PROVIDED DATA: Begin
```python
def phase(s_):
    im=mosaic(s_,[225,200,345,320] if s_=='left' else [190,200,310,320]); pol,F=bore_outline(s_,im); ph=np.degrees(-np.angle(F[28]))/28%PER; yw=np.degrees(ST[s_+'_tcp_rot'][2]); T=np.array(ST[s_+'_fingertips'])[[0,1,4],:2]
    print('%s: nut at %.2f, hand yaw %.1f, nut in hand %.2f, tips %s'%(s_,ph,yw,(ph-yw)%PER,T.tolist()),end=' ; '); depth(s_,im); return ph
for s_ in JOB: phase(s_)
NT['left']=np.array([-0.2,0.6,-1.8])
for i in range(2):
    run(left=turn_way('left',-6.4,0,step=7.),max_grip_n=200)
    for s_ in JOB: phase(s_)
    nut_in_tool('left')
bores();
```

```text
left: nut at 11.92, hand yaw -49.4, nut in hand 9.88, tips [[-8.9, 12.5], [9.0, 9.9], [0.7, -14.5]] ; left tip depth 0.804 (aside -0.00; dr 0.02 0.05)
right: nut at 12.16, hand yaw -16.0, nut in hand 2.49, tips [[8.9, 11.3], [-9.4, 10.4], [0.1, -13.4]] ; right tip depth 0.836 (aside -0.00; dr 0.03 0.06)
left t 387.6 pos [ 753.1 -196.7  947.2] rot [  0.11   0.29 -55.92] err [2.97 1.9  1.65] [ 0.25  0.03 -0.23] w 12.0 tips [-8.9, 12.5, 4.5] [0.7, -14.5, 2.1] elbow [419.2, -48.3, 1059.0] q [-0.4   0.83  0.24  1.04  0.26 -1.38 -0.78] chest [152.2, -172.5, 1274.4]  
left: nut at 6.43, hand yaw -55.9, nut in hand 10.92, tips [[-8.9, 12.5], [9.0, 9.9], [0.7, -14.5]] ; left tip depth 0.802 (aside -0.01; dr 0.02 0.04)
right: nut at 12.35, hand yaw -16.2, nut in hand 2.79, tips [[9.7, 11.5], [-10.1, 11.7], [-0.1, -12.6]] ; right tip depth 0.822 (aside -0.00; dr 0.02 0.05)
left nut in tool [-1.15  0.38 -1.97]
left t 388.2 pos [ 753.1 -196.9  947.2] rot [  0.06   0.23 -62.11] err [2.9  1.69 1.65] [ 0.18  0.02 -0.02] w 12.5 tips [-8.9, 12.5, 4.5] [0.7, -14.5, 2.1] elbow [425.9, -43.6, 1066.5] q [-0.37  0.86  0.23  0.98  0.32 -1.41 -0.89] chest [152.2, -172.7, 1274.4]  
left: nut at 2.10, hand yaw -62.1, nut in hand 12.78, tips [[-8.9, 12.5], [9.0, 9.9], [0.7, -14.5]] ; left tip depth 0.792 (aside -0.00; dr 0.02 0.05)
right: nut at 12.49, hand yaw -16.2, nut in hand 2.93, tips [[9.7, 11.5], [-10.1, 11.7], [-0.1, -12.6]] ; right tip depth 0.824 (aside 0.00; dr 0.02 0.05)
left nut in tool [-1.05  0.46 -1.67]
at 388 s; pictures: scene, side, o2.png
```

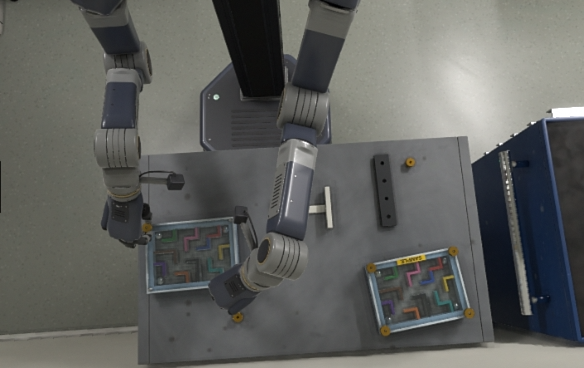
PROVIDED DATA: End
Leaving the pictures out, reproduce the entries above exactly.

```python
def phase(s_):
    im=mosaic(s_,[225,200,345,320] if s_=='left' else [190,200,310,320]); pol,F=bore_outline(s_,im); ph=np.degrees(-np.angle(F[28]))/28%PER; yw=np.degrees(ST[s_+'_tcp_rot'][2]); T=np.array(ST[s_+'_fingertips'])[[0,1,4],:2]
    print('%s: nut at %.2f, hand yaw %.1f, nut in hand %.2f, tips %s'%(s_,ph,yw,(ph-yw)%PER,T.tolist()),end=' ; '); depth(s_,im); return ph
for s_ in JOB: phase(s_)
NT['left']=np.array([-0.2,0.6,-1.8])
for i in range(2):
    run(left=turn_way('left',-6.4,0,step=7.),max_grip_n=200)
    for s_ in JOB: phase(s_)
    nut_in_tool('left')
bores();
```

```text
left: nut at 11.92, hand yaw -49.4, nut in hand 9.88, tips [[-8.9, 12.5], [9.0, 9.9], [0.7, -14.5]] ; left tip depth 0.804 (aside -0.00; dr 0.02 0.05)
right: nut at 12.16, hand yaw -16.0, nut in hand 2.49, tips [[8.9, 11.3], [-9.4, 10.4], [0.1, -13.4]] ; right tip depth 0.836 (aside -0.00; dr 0.03 0.06)
left t 387.6 pos [ 753.1 -196.7  947.2] rot [  0.11   0.29 -55.92] err [2.97 1.9  1.65] [ 0.25  0.03 -0.23] w 12.0 tips [-8.9, 12.5, 4.5] [0.7, -14.5, 2.1] elbow [419.2, -48.3, 1059.0] q [-0.4   0.83  0.24  1.04  0.26 -1.38 -0.78] chest [152.2, -172.5, 1274.4]  
left: nut at 6.43, hand yaw -55.9, nut in hand 10.92, tips [[-8.9, 12.5], [9.0, 9.9], [0.7, -14.5]] ; left tip depth 0.802 (aside -0.01; dr 0.02 0.04)
right: nut at 12.35, hand yaw -16.2, nut in hand 2.79, tips [[9.7, 11.5], [-10.1, 11.7], [-0.1, -12.6]] ; right tip depth 0.822 (aside -0.00; dr 0.02 0.05)
left nut in tool [-1.15  0.38 -1.97]
left t 388.2 pos [ 753.1 -196.9  947.2] rot [  0.06   0.23 -62.11] err [2.9  1.69 1.65] [ 0.18  0.02 -0.02] w 12.5 tips [-8.9, 12.5, 4.5] [0.7, -14.5, 2.1] elbow [425.9, -43.6, 1066.5] q [-0.37  0.86  0.23  0.98  0.32 -1.41 -0.89] chest [152.2, -172.7, 1274.4]  
left: nut at 2.10, hand yaw -62.1, nut in hand 12.78, tips [[-8.9, 12.5], [9.0, 9.9], [0.7, -14.5]] ; left tip depth 0.792 (aside -0.00; dr 0.02 0.05)
right: nut at 12.49, hand yaw -16.2, nut in hand 2.93, tips [[9.7, 11.5], [-10.1, 11.7], [-0.1, -12.6]] ; right tip depth 0.824 (aside 0.00; dr 0.02 0.05)
left nut in tool [-1.05  0.46 -1.67]
at 388 s; pictures: scene, side, o2.png
```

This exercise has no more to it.